Sunday, October 7, 2012

The Darkest Hour (2011)

Sean (Emile Hirsch) and Ben (Max Minghella) travel to Moscow for a business meeting. They’re trying to sell their social
networking software to a group of Russian investors, but they quickly learn the cutthroat nature of the business world, because their software is stolen by the same group of people, who they originally wanted to sell to. Skyler (Joel Kinnaman) shows no remorse, when he steals the social networking software. Skyler doesn’t want to share the profits with the creators (Sean and Ben), and the trip to Russia seems like a complete waste of time. Sean and Ben are distraught, so they decide to go to a club to pick up their spirits. They meet two women, Natalie (Olivia Thirlby) and Anne (Rachel Taylor), and everything seems perfectly calm at first. Sean and Ben are enjoying the company of Natalie and Anne, but everything quickly takes a turn for the worst. An alien invasion begins to spread terror and destruction throughout Russia and the rest of the world, and the group of survivors (Sean, Ben, Natalie, Anne, and Skyler) must fight for their lives.

I really wanted to like this one, and I usually enjoy alien invasion flicks, but The Darkest Hour was one gigantic disappointment for me. This was supposed to be a sci-fi thriller, but The Darkest Hour can be so boring and dull most of the time. The action scenes really didn’t do anything for me, and character development is tossed out of the window in this film, because you really don’t get a chance to know any of the characters here.
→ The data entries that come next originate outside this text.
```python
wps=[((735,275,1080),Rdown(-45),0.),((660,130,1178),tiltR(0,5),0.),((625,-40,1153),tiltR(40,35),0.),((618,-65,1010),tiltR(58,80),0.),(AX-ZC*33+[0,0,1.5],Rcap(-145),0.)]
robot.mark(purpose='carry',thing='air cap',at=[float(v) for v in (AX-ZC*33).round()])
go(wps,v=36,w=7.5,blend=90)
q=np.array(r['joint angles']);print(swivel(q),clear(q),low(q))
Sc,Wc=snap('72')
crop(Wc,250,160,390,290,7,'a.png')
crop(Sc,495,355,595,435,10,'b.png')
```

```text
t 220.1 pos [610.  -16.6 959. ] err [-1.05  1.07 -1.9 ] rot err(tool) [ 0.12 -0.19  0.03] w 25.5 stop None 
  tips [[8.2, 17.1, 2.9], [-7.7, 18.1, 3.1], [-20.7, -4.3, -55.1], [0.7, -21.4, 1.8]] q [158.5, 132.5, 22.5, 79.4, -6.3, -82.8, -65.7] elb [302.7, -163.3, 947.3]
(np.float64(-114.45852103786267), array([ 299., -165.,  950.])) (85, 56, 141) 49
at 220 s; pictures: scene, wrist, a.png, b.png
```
Sure, we do learn a few details about the friendship between Sean and Ben, but still, they really don’t give an in-depth explanation about the survivors here, and I just didn’t want to care about the shallow characters in this film. Also, the reveal of the aliens’ identity towards the end of the film felt so underwhelming. Throughout this film, the audience sees the alien attackers as these glowing orange force fields of light, but they FINALLY reveal the true physical form of the deadly attackers at the very end. I was expecting something terrifying, because these aliens reeked havoc throughout the entire film, and they destroyed everything in their path. But I just couldn’t stop laughing, when I finally saw the true physical form of the aliens here. They didn’t look intimidating or scary, and the awful and cheap CGI effects didn’t help anything.

The Darkest Hour could’ve worked as a mindless and fun popcorn flick, but they really dropped the ball here. Yeah, the acting is decent enough, the alien kills do look shocking and violent most of the time, and I did enjoy the atmosphere of the post-apocalyptic Russia, because you can really feel the devastation and danger, but the decent acting and images of a post-apocalyptic Russia couldn’t save this one. The Darkest Hour is a dull and lifeless film, that doesn’t feature any real thrills or action. This film just painfully goes through the motions, and they really didn’t put too much focus on character development here, because this film just features so many uninteresting personalities. The special effects looked cheap and atrocious, they were laughable most of the time, and for a film that relies so heavily on CGI, this can be a real problem. The Darkest Hour was a painful experience for me, and I was waiting for this one to be over. Emile Hirsch does have some potential for a bright career in Hollywood, but he needs a rebound film, and he needs one fast, because The Darkest Hour is a potential career killer.